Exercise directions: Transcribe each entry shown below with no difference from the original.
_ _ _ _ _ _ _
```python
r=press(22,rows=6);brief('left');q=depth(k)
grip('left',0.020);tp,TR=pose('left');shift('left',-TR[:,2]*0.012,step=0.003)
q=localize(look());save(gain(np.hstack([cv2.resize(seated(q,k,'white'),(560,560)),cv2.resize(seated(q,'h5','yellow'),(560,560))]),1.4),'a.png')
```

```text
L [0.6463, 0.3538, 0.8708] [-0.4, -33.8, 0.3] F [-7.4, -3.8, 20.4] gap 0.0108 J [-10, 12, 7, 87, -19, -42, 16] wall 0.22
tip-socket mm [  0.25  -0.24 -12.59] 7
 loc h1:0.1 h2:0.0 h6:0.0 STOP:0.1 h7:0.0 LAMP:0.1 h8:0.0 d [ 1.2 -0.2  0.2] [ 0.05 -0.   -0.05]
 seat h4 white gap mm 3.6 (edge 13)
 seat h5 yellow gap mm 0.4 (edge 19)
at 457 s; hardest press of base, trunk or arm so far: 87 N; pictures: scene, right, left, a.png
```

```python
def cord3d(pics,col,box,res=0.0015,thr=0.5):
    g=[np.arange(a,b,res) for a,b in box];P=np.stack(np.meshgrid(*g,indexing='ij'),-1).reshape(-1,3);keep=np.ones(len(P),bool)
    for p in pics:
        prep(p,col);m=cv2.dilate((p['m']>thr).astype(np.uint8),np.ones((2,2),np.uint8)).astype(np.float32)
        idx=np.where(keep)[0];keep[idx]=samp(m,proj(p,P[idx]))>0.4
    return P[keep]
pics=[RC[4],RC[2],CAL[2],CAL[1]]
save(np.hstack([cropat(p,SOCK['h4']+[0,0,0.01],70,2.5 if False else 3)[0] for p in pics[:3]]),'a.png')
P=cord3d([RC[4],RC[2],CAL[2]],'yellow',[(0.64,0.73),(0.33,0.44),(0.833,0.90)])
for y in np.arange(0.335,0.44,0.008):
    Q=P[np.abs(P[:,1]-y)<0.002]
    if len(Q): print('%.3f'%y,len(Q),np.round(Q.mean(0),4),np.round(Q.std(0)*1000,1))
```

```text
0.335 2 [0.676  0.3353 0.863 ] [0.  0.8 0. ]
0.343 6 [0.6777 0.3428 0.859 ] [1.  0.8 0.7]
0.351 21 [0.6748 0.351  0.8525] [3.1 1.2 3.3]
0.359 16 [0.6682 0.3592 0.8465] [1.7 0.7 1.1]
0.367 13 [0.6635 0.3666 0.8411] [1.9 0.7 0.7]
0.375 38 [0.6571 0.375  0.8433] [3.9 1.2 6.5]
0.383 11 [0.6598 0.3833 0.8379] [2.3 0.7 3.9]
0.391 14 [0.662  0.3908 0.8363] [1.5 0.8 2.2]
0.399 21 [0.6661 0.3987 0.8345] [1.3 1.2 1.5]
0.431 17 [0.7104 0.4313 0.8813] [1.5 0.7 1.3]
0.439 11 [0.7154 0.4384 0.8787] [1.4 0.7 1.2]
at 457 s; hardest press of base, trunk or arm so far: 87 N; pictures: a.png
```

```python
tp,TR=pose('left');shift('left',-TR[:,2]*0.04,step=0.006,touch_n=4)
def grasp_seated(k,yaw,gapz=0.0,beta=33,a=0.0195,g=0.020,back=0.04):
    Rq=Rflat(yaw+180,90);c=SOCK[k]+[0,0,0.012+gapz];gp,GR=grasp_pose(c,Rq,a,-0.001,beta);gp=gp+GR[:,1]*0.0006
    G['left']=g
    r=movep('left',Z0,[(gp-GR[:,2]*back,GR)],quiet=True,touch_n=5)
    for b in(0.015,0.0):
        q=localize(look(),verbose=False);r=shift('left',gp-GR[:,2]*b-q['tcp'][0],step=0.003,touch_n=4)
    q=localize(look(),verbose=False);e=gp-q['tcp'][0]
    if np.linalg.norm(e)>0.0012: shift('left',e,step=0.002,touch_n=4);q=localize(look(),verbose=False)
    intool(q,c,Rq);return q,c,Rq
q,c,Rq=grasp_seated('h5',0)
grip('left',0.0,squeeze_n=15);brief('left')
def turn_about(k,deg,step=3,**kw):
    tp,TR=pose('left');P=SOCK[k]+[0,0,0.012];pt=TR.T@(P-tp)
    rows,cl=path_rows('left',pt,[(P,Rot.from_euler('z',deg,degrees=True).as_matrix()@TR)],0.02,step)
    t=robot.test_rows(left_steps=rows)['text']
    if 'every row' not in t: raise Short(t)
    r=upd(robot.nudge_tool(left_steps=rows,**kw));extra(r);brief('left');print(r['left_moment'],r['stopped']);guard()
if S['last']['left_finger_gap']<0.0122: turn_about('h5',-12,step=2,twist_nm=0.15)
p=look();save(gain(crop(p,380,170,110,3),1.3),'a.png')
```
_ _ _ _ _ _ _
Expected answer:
```python
r=press(22,rows=6);brief('left');q=depth(k)
grip('left',0.020);tp,TR=pose('left');shift('left',-TR[:,2]*0.012,step=0.003)
q=localize(look());save(gain(np.hstack([cv2.resize(seated(q,k,'white'),(560,560)),cv2.resize(seated(q,'h5','yellow'),(560,560))]),1.4),'a.png')
```

```text
L [0.6463, 0.3538, 0.8708] [-0.4, -33.8, 0.3] F [-7.4, -3.8, 20.4] gap 0.0108 J [-10, 12, 7, 87, -19, -42, 16] wall 0.22
tip-socket mm [  0.25  -0.24 -12.59] 7
 loc h1:0.1 h2:0.0 h6:0.0 STOP:0.1 h7:0.0 LAMP:0.1 h8:0.0 d [ 1.2 -0.2  0.2] [ 0.05 -0.   -0.05]
 seat h4 white gap mm 3.6 (edge 13)
 seat h5 yellow gap mm 0.4 (edge 19)
at 457 s; hardest press of base, trunk or arm so far: 87 N; pictures: scene, right, left, a.png
```

```python
def cord3d(pics,col,box,res=0.0015,thr=0.5):
    g=[np.arange(a,b,res) for a,b in box];P=np.stack(np.meshgrid(*g,indexing='ij'),-1).reshape(-1,3);keep=np.ones(len(P),bool)
    for p in pics:
        prep(p,col);m=cv2.dilate((p['m']>thr).astype(np.uint8),np.ones((2,2),np.uint8)).astype(np.float32)
        idx=np.where(keep)[0];keep[idx]=samp(m,proj(p,P[idx]))>0.4
    return P[keep]
pics=[RC[4],RC[2],CAL[2],CAL[1]]
save(np.hstack([cropat(p,SOCK['h4']+[0,0,0.01],70,2.5 if False else 3)[0] for p in pics[:3]]),'a.png')
P=cord3d([RC[4],RC[2],CAL[2]],'yellow',[(0.64,0.73),(0.33,0.44),(0.833,0.90)])
for y in np.arange(0.335,0.44,0.008):
    Q=P[np.abs(P[:,1]-y)<0.002]
    if len(Q): print('%.3f'%y,len(Q),np.round(Q.mean(0),4),np.round(Q.std(0)*1000,1))
```

```text
0.335 2 [0.676  0.3353 0.863 ] [0.  0.8 0. ]
0.343 6 [0.6777 0.3428 0.859 ] [1.  0.8 0.7]
0.351 21 [0.6748 0.351  0.8525] [3.1 1.2 3.3]
0.359 16 [0.6682 0.3592 0.8465] [1.7 0.7 1.1]
0.367 13 [0.6635 0.3666 0.8411] [1.9 0.7 0.7]
0.375 38 [0.6571 0.375  0.8433] [3.9 1.2 6.5]
0.383 11 [0.6598 0.3833 0.8379] [2.3 0.7 3.9]
0.391 14 [0.662  0.3908 0.8363] [1.5 0.8 2.2]
0.399 21 [0.6661 0.3987 0.8345] [1.3 1.2 1.5]
0.431 17 [0.7104 0.4313 0.8813] [1.5 0.7 1.3]
0.439 11 [0.7154 0.4384 0.8787] [1.4 0.7 1.2]
at 457 s; hardest press of base, trunk or arm so far: 87 N; pictures: a.png
```

```python
tp,TR=pose('left');shift('left',-TR[:,2]*0.04,step=0.006,touch_n=4)
def grasp_seated(k,yaw,gapz=0.0,beta=33,a=0.0195,g=0.020,back=0.04):
    Rq=Rflat(yaw+180,90);c=SOCK[k]+[0,0,0.012+gapz];gp,GR=grasp_pose(c,Rq,a,-0.001,beta);gp=gp+GR[:,1]*0.0006
    G['left']=g
    r=movep('left',Z0,[(gp-GR[:,2]*back,GR)],quiet=True,touch_n=5)
    for b in(0.015,0.0):
        q=localize(look(),verbose=False);r=shift('left',gp-GR[:,2]*b-q['tcp'][0],step=0.003,touch_n=4)
    q=localize(look(),verbose=False);e=gp-q['tcp'][0]
    if np.linalg.norm(e)>0.0012: shift('left',e,step=0.002,touch_n=4);q=localize(look(),verbose=False)
    intool(q,c,Rq);return q,c,Rq
q,c,Rq=grasp_seated('h5',0)
grip('left',0.0,squeeze_n=15);brief('left')
def turn_about(k,deg,step=3,**kw):
    tp,TR=pose('left');P=SOCK[k]+[0,0,0.012];pt=TR.T@(P-tp)
    rows,cl=path_rows('left',pt,[(P,Rot.from_euler('z',deg,degrees=True).as_matrix()@TR)],0.02,step)
    t=robot.test_rows(left_steps=rows)['text']
    if 'every row' not in t: raise Short(t)
    r=upd(robot.nudge_tool(left_steps=rows,**kw));extra(r);brief('left');print(r['left_moment'],r['stopped']);guard()
if S['last']['left_finger_gap']<0.0122: turn_about('h5',-12,step=2,twist_nm=0.15)
p=look();save(gain(crop(p,380,170,110,3),1.3),'a.png')
```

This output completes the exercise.